Выбрать главу

А следом сорвался с рук и Мэриан — бросился пересказывать хозяйке сцену, очевидцем которой стал, пока не запамятовал какое-нибудь важное слово.

— Битву ты еще не выиграл, но противника победил, — одобрительно рассмеялся Иризар. — Хотя лучше прикончить его прямо сейчас.

— Так поступил бы демон, но не рыцарь.

— А как поступит некромант?

Гилберт не ответил, кликнул заждавшихся слуг...

Лучи закатного солнца огнем пылали на новеньких доспехах графа ден Ривэна, тускло отсвечивали от покрытых темным лаком, многое повидавших лат барона дир Вадена. Знатоки отметили, что бывалый боец не жалеет денег на вооружение. И даже его богатырский конь был сплошь закован в броню — не конь, а стальной дракон! Под сверкающим золотом парчовым чепраком позванивала кольчужная попона, грудь защищали гофрированные щитки, расходящимися острыми ребрами, в центре усиленные выдающимся вперед конусом-шипом. Лебединую шею скакуна от холки до затылка покрывали чешуйчатые узкие пластины, голову венчали щитки, усеянные колючками и острыми изогнутыми рогами. Всадник горделиво восседал на своем устрашающем звере, придерживая две пары поводьев — один ремешок украшали позолоченные бляшки, с другого свисала широкой бахромой вырезанная зубцами полоса бархатной ткани, густо расшитая гербовым узором. Столь блестящий вид соперника, вызвавший восхищение зрителей, отнюдь не испугал графа, лишь умножив раздражение.

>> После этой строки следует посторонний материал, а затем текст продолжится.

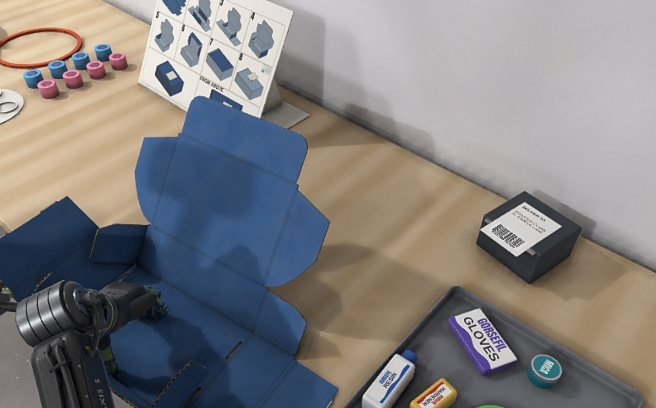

Если противник своей чванливой миной раздражал — толпы на трибунах просто доводили до белого каления. Нашлось немало остряков, которые выкрикивали разнообразные прозвища неопытному рыцарю, среди которых "молокосос", "девица в железках" и "щенок побитый" были самыми безобидными. Ругательства и насмешки в адрес графа подкреплялись летящими на арену тухлыми яйцами и лошадиными кругляшами, специально принесенными от конюшен. Лошадь под графом настороженно прядала ушами и уходила от неприятных снарядов с грациозностью, присущей благородному животному. Взглянув на довольную физиономию барона, Гилберт догадался, что остроумцы с трибун подкуплены — так стараются перекричать других зрителей, которым юный рыцарь пришелся по душе, и даже не стесняются присутствия короля.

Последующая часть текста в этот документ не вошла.